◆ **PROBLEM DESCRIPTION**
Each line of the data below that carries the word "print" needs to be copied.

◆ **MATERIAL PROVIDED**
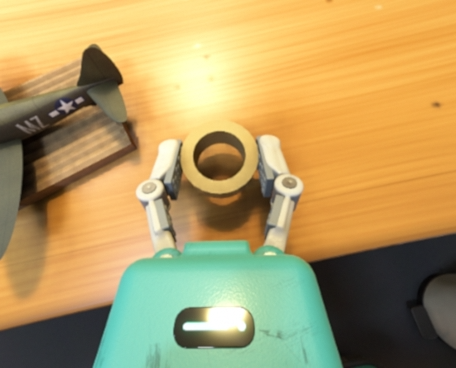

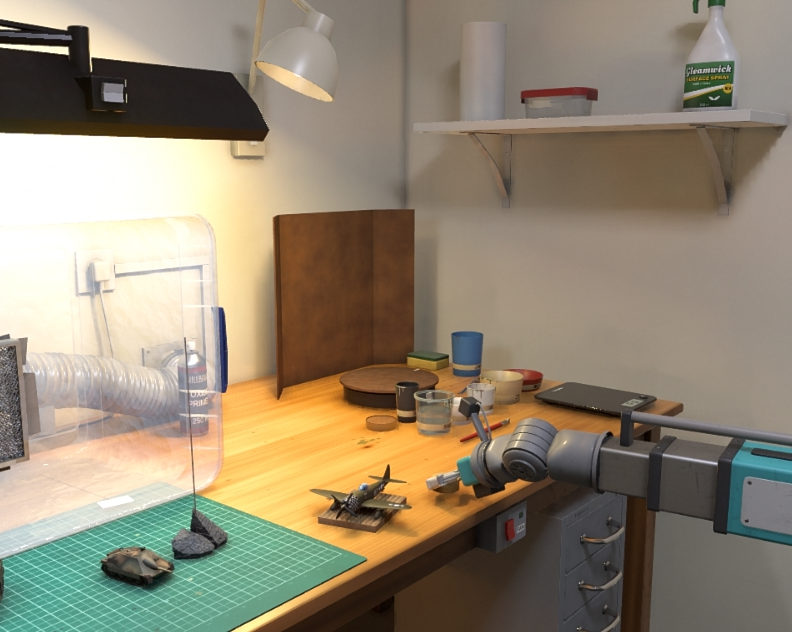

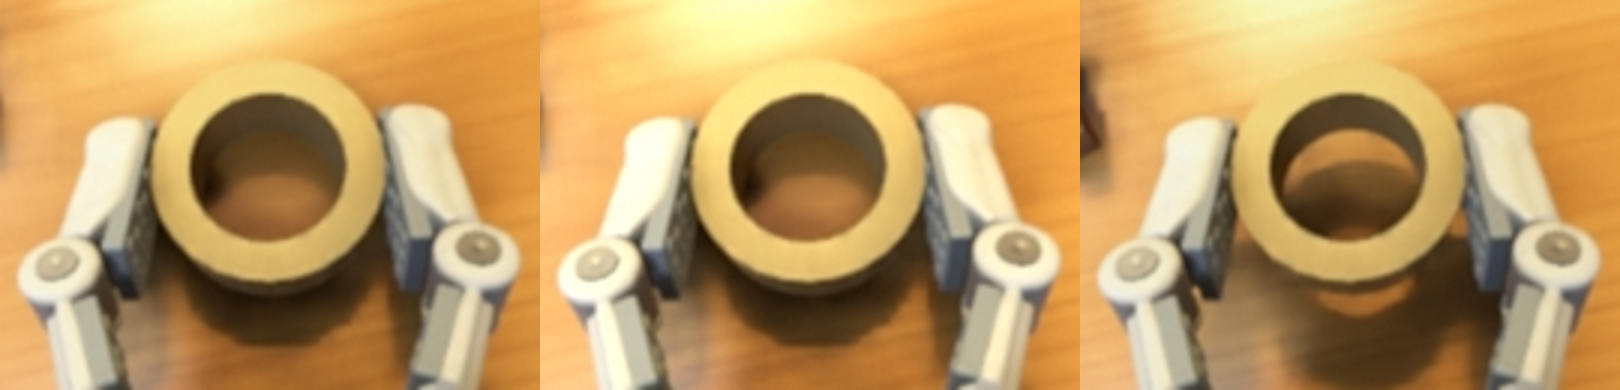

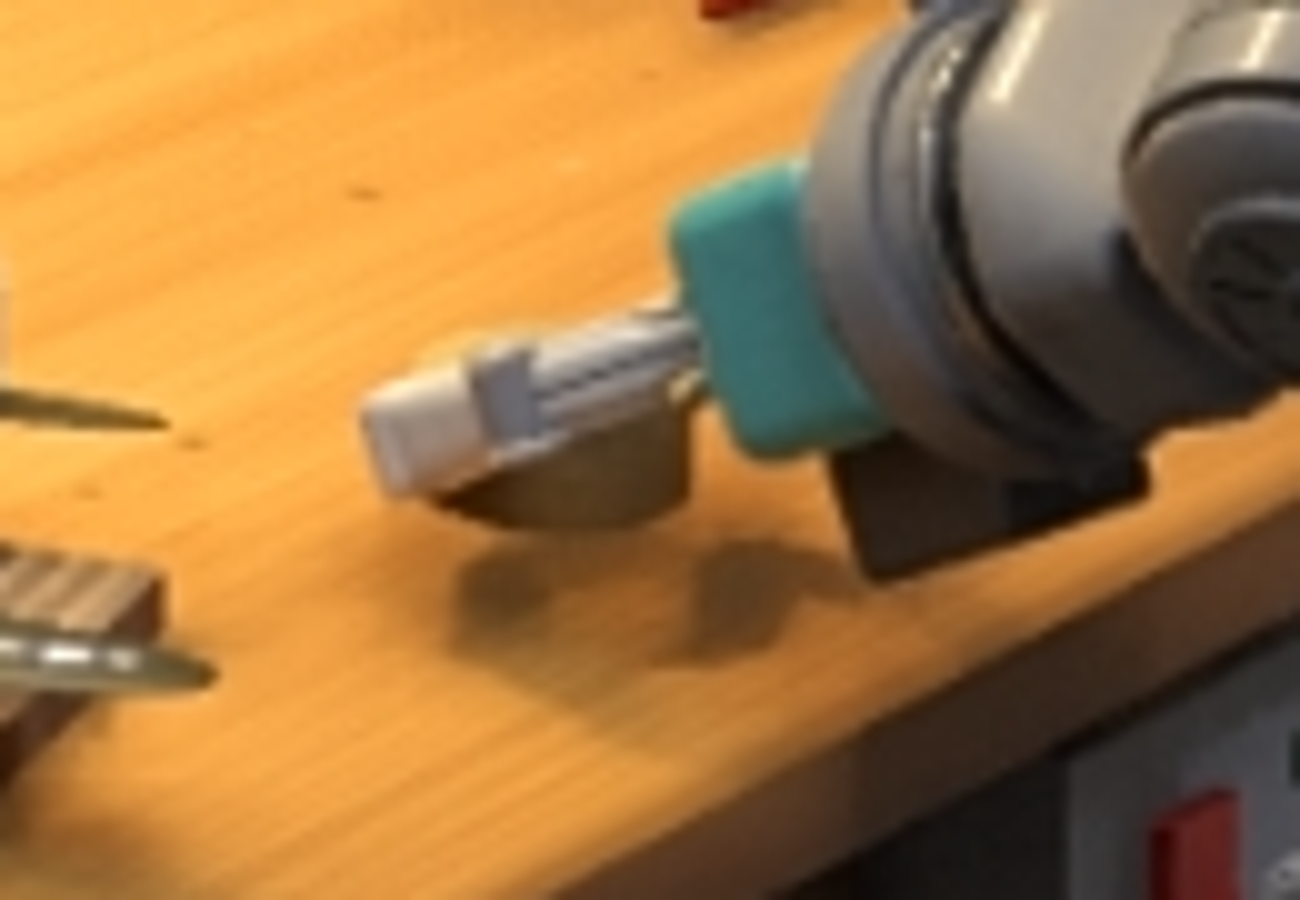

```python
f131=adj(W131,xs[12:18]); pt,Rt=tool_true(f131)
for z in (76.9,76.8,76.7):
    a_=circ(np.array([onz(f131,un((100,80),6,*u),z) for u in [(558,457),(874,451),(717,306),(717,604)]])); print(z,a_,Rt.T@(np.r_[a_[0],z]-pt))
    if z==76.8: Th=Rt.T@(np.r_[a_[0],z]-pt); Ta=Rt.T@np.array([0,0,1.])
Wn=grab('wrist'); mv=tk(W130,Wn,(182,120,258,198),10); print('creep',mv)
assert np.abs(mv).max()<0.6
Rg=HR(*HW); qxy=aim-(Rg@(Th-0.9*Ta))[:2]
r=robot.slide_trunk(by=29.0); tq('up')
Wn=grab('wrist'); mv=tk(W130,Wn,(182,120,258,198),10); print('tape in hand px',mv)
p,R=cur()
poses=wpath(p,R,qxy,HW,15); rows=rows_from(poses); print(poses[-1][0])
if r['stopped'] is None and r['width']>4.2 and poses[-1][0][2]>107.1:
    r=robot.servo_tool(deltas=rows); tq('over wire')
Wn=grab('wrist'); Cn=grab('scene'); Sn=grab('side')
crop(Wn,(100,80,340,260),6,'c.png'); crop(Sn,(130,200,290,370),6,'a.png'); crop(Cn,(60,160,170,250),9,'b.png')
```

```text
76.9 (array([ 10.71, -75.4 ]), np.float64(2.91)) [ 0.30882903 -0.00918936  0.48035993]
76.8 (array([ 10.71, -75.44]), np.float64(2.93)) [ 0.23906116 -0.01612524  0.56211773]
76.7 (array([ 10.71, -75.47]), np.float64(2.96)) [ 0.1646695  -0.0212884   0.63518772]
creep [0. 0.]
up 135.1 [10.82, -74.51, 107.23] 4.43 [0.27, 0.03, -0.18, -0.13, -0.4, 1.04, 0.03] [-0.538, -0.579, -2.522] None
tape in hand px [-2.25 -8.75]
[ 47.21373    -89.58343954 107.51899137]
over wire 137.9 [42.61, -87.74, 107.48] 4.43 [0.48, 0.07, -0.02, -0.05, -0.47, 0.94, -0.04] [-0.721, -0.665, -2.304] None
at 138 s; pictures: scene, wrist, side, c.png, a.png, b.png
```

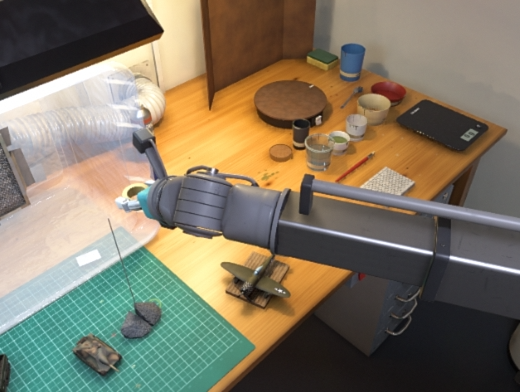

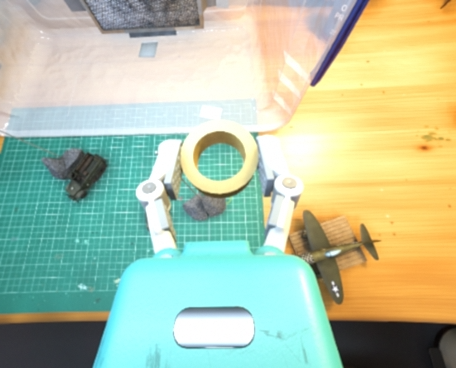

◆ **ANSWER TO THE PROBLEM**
    a_=circ(np.array([onz(f131,un((100,80),6,*u),z) for u in [(558,457),(874,451),(717,306),(717,604)]])); print(z,a_,Rt.T@(np.r_[a_[0],z]-pt))
Wn=grab('wrist'); mv=tk(W130,Wn,(182,120,258,198),10); print('creep',mv)
Wn=grab('wrist'); mv=tk(W130,Wn,(182,120,258,198),10); print('tape in hand px',mv)
poses=wpath(p,R,qxy,HW,15); rows=rows_from(poses); print(poses[-1][0])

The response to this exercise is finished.